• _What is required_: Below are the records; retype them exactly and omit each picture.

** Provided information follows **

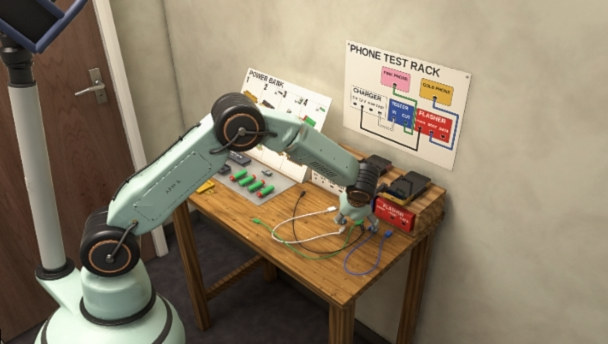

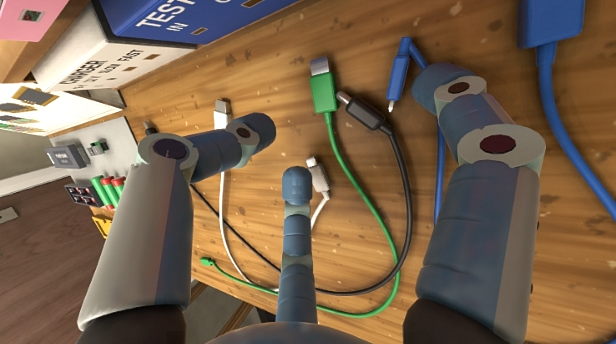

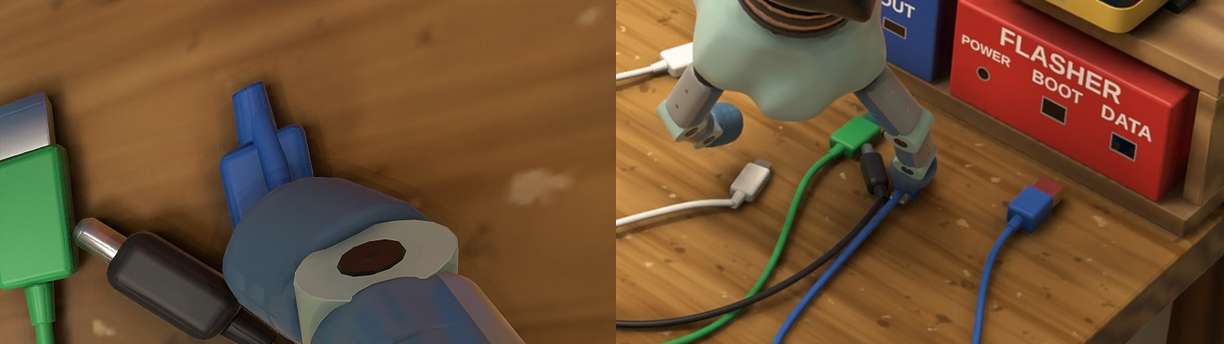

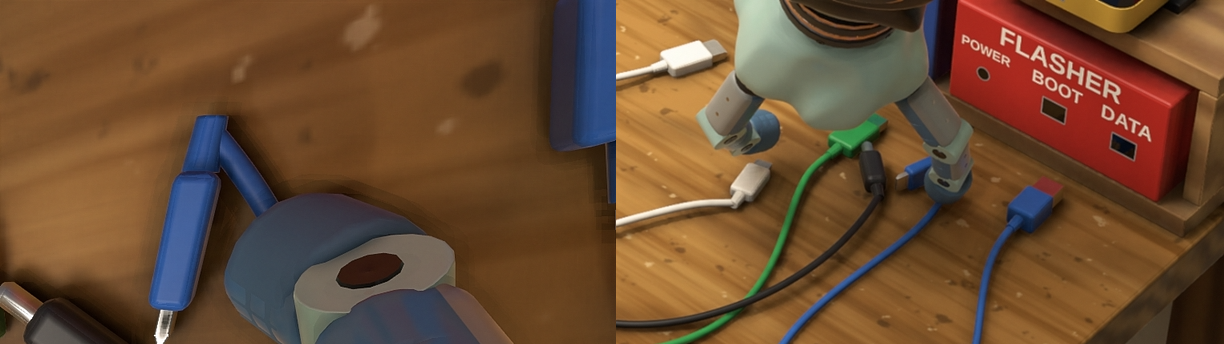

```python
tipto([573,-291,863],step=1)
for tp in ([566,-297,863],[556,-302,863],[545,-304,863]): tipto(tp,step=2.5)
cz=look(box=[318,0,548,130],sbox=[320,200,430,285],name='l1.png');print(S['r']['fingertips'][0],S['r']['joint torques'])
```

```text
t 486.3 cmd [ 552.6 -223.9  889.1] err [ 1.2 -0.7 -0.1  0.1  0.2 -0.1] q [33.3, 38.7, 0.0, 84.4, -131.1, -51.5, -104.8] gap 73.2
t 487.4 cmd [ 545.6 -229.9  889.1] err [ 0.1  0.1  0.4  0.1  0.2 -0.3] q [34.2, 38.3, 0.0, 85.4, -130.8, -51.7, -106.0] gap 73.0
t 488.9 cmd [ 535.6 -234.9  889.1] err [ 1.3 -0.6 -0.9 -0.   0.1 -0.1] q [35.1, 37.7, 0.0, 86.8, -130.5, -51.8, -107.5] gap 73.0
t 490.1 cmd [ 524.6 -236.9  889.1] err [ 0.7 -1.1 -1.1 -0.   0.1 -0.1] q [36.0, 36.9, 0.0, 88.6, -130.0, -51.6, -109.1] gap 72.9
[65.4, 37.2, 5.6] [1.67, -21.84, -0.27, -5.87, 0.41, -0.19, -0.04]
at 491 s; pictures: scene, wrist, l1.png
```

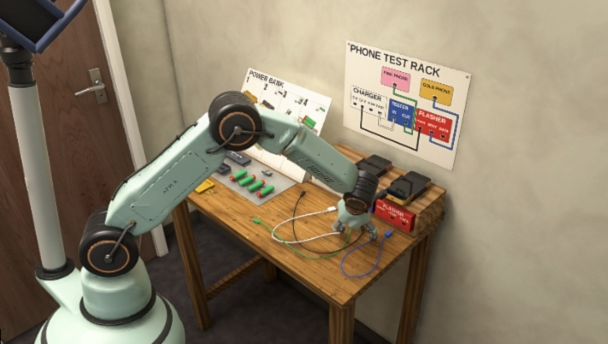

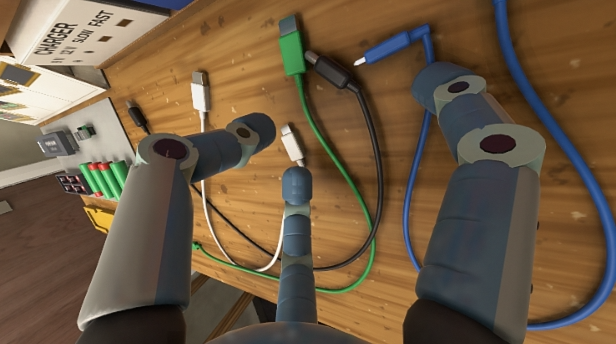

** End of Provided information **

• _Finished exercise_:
```python
tipto([573,-291,863],step=1)
for tp in ([566,-297,863],[556,-302,863],[545,-304,863]): tipto(tp,step=2.5)
cz=look(box=[318,0,548,130],sbox=[320,200,430,285],name='l1.png');print(S['r']['fingertips'][0],S['r']['joint torques'])
```

```text
t 486.3 cmd [ 552.6 -223.9  889.1] err [ 1.2 -0.7 -0.1  0.1  0.2 -0.1] q [33.3, 38.7, 0.0, 84.4, -131.1, -51.5, -104.8] gap 73.2
t 487.4 cmd [ 545.6 -229.9  889.1] err [ 0.1  0.1  0.4  0.1  0.2 -0.3] q [34.2, 38.3, 0.0, 85.4, -130.8, -51.7, -106.0] gap 73.0
t 488.9 cmd [ 535.6 -234.9  889.1] err [ 1.3 -0.6 -0.9 -0.   0.1 -0.1] q [35.1, 37.7, 0.0, 86.8, -130.5, -51.8, -107.5] gap 73.0
t 490.1 cmd [ 524.6 -236.9  889.1] err [ 0.7 -1.1 -1.1 -0.   0.1 -0.1] q [36.0, 36.9, 0.0, 88.6, -130.0, -51.6, -109.1] gap 72.9
[65.4, 37.2, 5.6] [1.67, -21.84, -0.27, -5.87, 0.41, -0.19, -0.04]
at 491 s; pictures: scene, wrist, l1.png
```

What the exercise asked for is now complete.